Ni siquiera me sirvió de ayuda sentarme a la mesa del comedor y poner por escrito aquellas preguntas en un bloc, aunque me permitió estudiar todo aquel material con mayor sosiego. Al final, dejé los cuadernos a un lado para ver si en el archivador había alguna cosa más. Un sobre contenía los documentos de inmigración y nacionalización de Ulrich, empezando por el permiso para desembarcar, fechado el 17 de junio de 1947, en Baltimore, con su hijo Paul Hoffman, nacido el 29 de marzo de 1941 en Viena. Paul había tachado aquello con una cruz y, al margen, había puesto Paul Radbuka, al que raptó en Inglaterra.

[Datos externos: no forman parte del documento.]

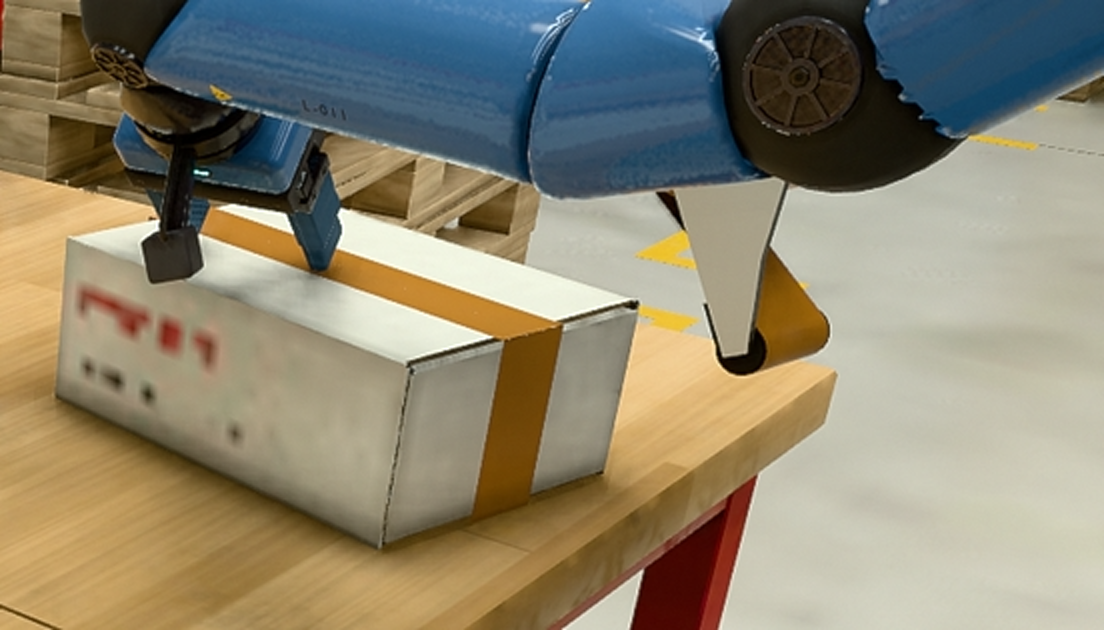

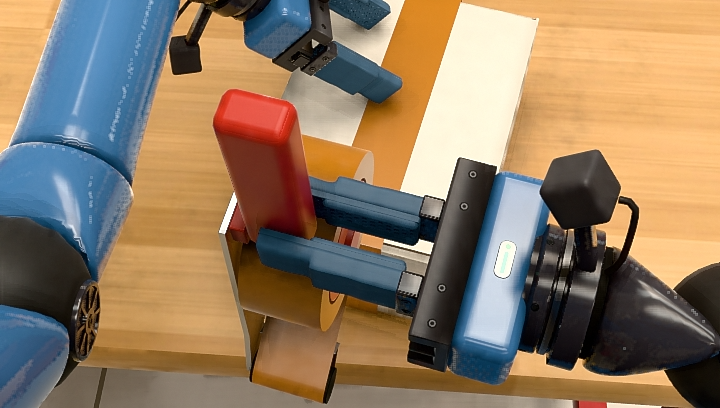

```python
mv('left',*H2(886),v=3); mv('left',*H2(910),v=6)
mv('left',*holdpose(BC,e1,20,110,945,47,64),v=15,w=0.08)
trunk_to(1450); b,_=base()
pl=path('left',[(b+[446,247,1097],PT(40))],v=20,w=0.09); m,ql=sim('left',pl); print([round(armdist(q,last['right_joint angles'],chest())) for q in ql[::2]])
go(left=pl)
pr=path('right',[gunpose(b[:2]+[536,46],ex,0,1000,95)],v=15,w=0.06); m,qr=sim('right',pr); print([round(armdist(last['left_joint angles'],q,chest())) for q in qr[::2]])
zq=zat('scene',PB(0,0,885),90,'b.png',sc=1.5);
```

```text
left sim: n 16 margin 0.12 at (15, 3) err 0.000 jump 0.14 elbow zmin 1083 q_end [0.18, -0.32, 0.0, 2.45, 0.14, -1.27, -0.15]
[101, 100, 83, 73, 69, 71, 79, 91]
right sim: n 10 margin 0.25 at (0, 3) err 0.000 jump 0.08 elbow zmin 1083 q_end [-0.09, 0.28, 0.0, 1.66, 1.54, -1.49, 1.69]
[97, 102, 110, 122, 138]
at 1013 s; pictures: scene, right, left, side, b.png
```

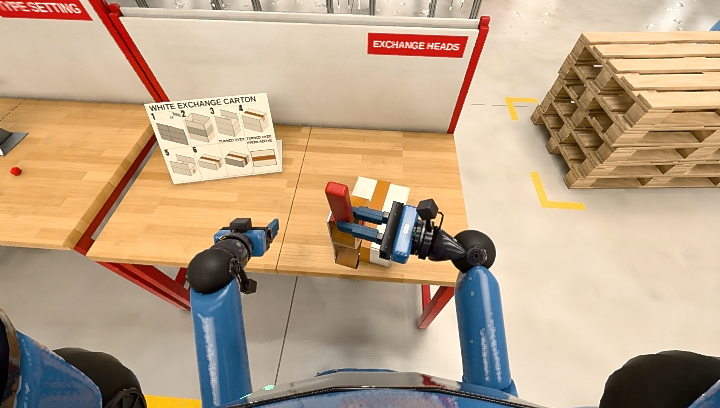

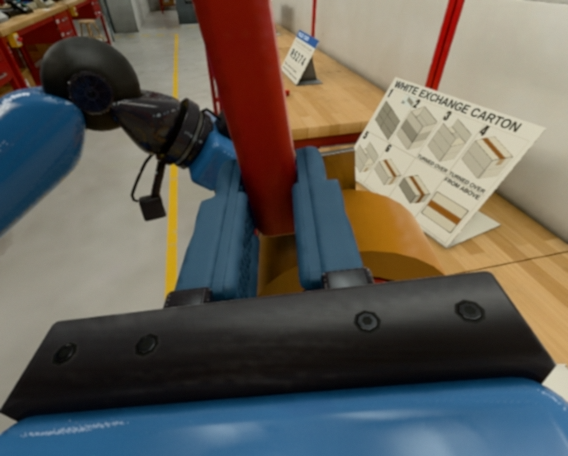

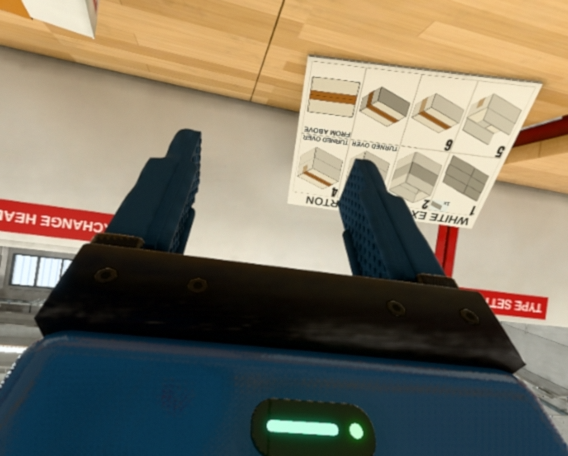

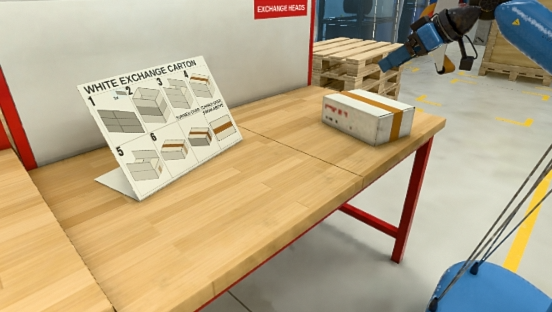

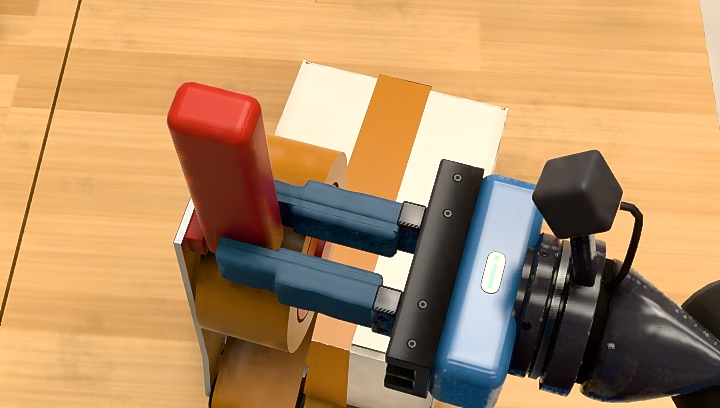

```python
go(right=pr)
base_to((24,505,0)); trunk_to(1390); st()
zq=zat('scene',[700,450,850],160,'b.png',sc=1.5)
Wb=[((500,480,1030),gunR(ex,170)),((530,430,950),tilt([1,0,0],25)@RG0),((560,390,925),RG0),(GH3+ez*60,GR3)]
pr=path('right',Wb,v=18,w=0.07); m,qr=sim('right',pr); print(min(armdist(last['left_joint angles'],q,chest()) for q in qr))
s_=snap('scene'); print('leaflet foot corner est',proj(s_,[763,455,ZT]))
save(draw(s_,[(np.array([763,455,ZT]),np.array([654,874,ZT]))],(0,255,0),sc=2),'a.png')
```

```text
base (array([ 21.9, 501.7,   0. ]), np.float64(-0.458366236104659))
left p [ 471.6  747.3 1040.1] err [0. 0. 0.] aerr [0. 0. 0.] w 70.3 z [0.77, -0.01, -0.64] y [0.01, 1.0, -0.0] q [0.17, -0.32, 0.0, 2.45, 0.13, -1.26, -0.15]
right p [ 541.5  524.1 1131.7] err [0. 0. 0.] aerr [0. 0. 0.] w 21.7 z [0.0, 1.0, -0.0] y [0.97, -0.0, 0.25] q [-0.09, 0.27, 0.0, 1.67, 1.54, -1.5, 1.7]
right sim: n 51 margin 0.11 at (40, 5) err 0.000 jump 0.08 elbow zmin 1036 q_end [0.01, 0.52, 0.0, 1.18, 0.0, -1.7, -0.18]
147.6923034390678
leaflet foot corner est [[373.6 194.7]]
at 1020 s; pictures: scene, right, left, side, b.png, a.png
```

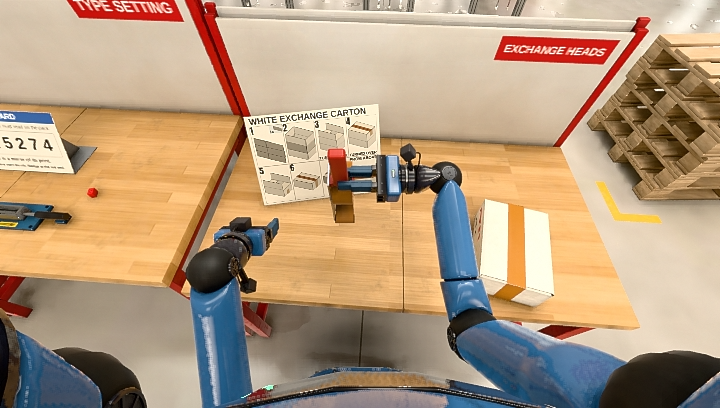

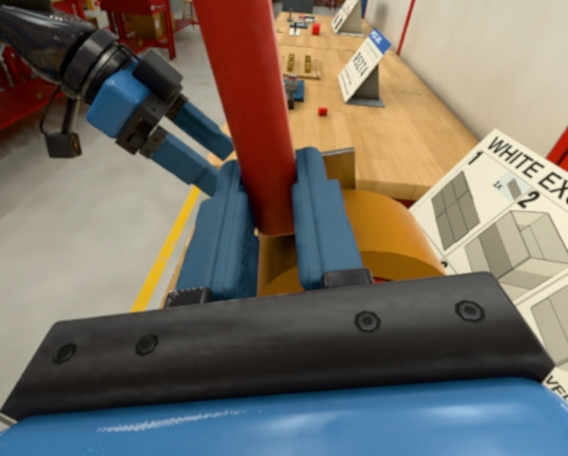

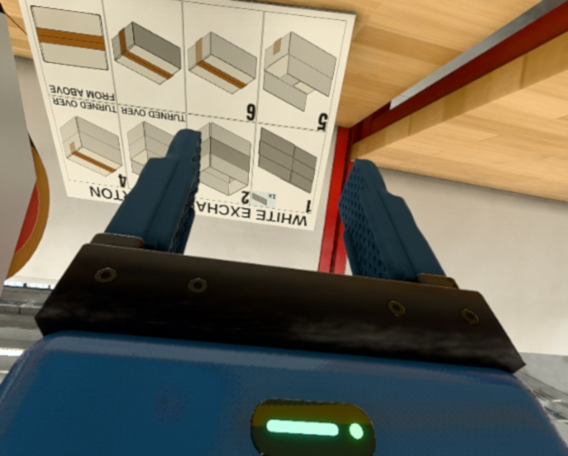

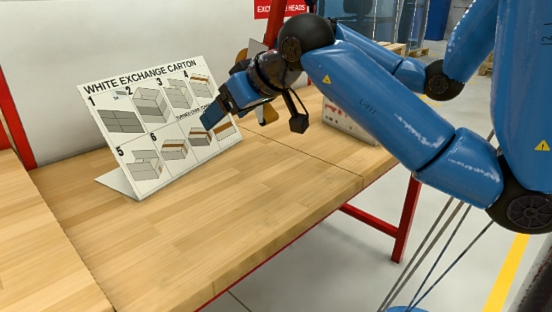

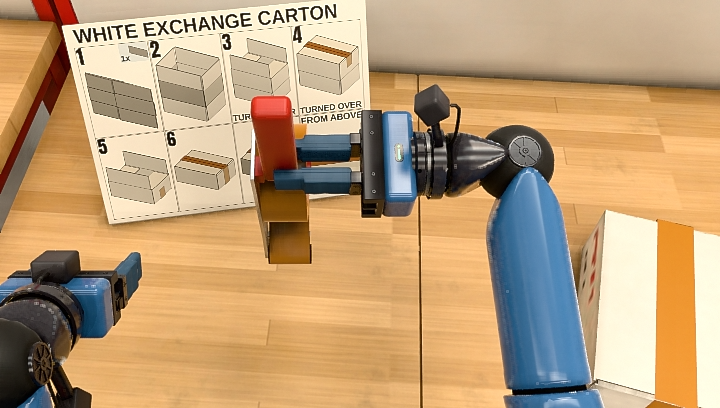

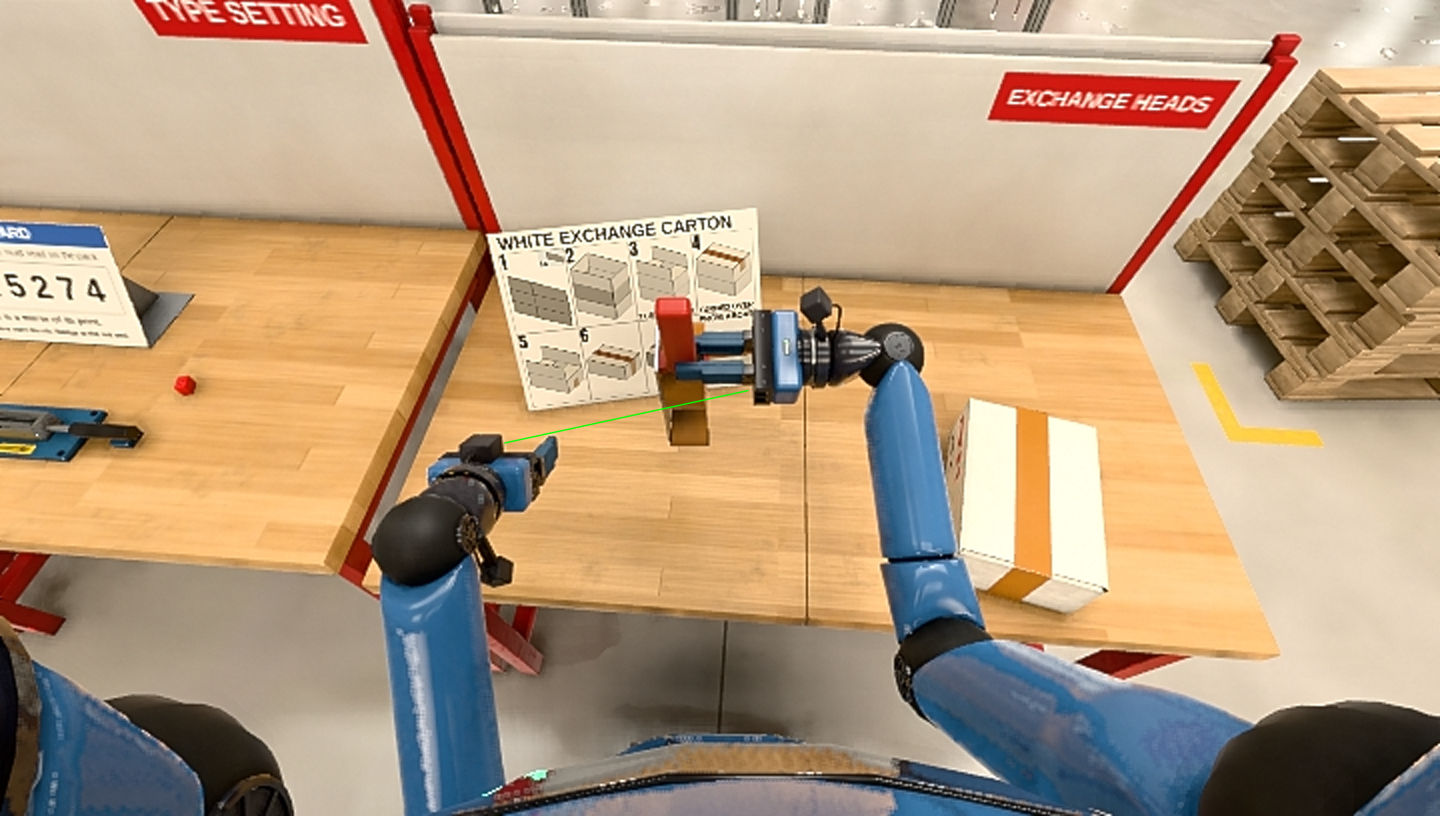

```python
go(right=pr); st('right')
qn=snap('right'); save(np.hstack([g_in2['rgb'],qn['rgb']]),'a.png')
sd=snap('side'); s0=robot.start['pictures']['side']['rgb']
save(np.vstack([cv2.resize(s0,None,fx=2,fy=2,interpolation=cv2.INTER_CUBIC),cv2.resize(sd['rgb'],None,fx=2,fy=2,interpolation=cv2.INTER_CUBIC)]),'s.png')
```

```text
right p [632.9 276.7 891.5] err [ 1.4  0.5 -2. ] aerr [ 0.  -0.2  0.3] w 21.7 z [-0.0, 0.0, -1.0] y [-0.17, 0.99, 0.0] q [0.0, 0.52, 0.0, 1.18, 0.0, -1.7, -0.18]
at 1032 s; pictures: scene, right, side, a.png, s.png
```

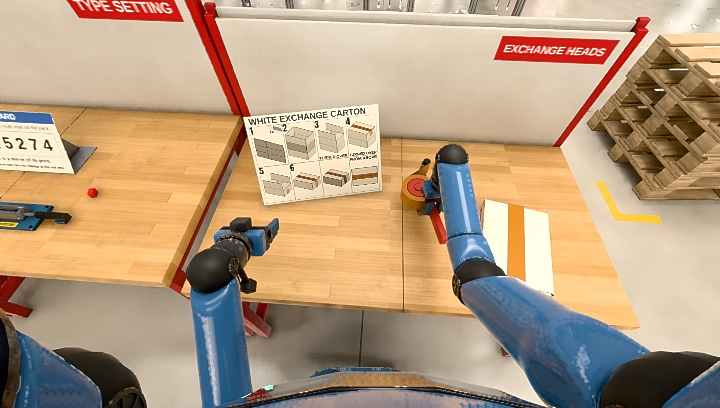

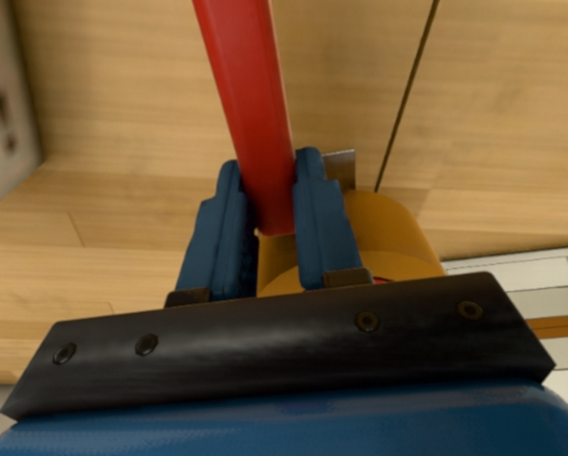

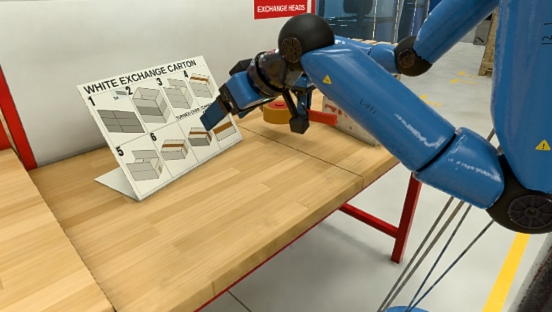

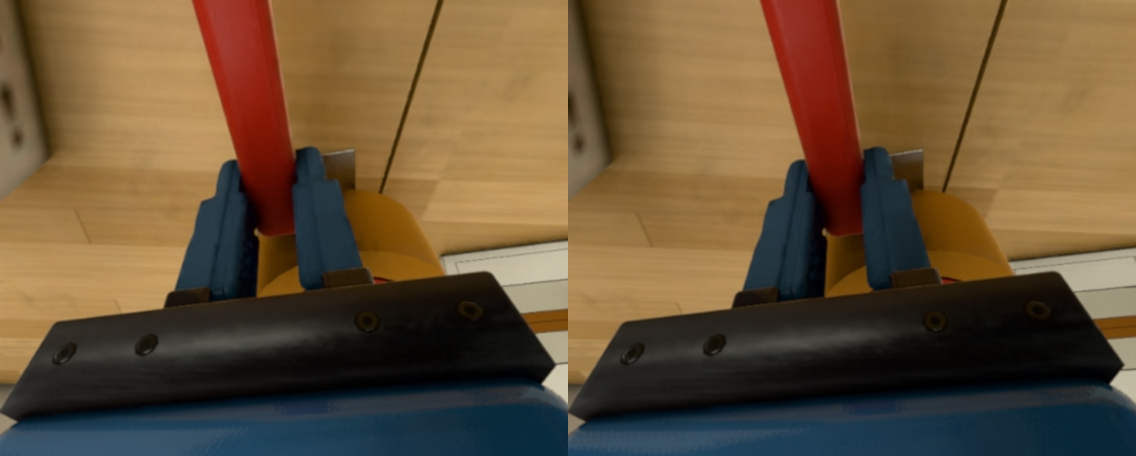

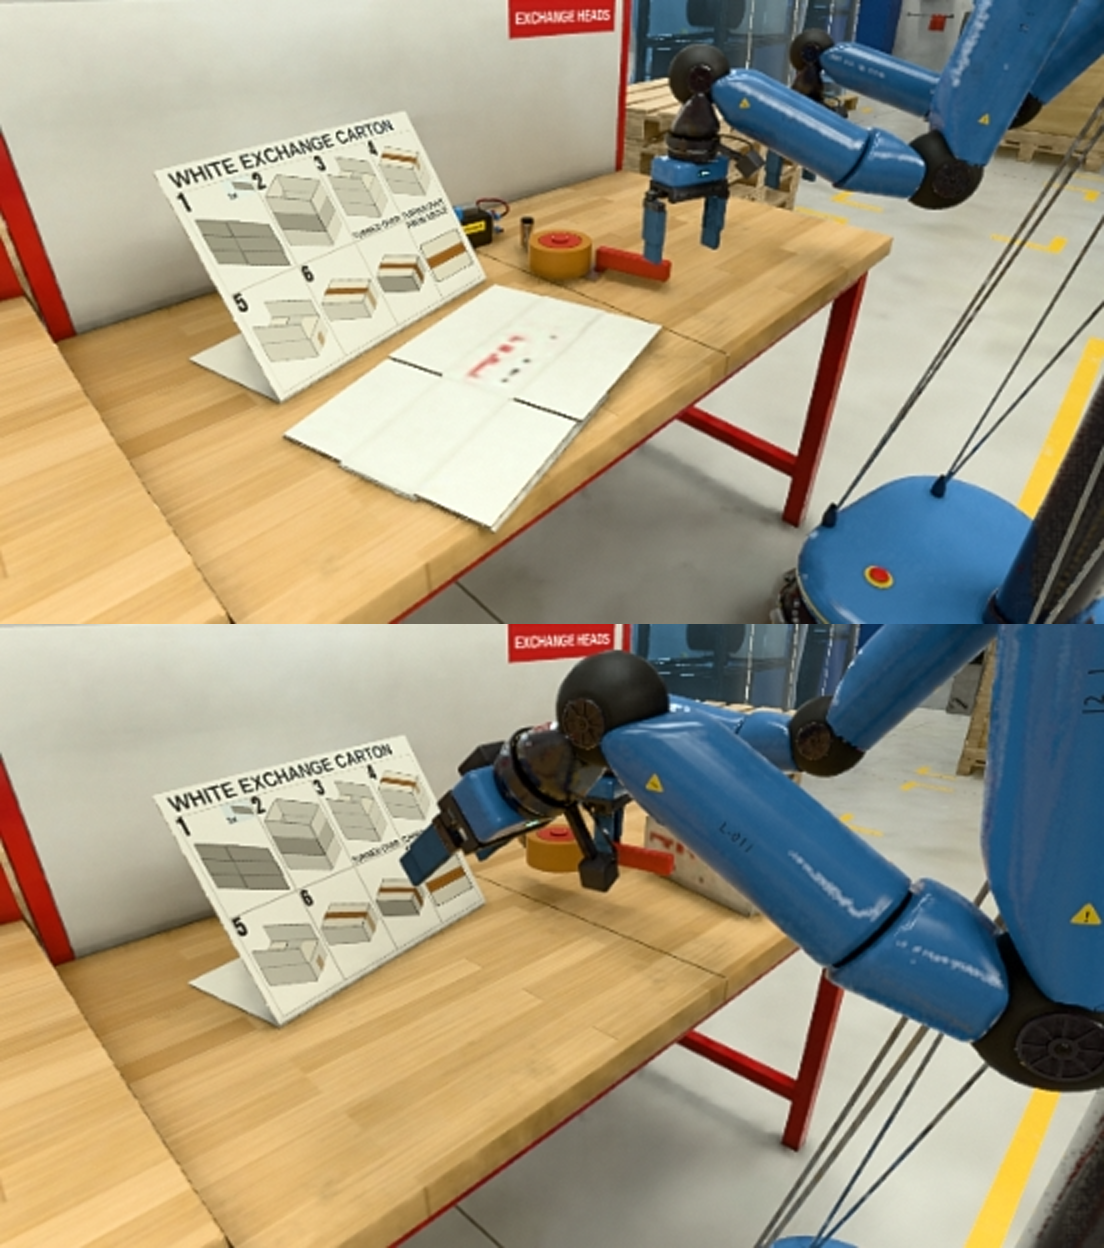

En los documentos también constaba el nombre del barco holandés en el que habían llegado, un certificado de que Ulrich no era nazi, los permisos de residencia, con sus renovaciones a intervalos regulares, y los papeles de la obtención de la ciudadanía, otorgada en 1971. En ellos Paul había garabateado Criminal de guerra nazi: revocar y deportar por crímenes contra la humanidad. Por la televisión Paul había dicho que Ulrich quería un niño judío para conseguir entrar en los Estados Unidos, sin embargo allí, en los documentos, no había ninguna referencia a la religión de Paul ni a la de Ulrich.
Mi cerebro trabajaría mejor si descansase un poco. El día se me había hecho muy largo después del trance de encontrarme a Paul herido y descubrir su desconcertante refugio. Pensé de nuevo en él como cuando era un niño, encerrado y aterrorizado dentro de aquel vestidor, y en su forma de venganza, tan débil como si todavía siguiese siendo un niño.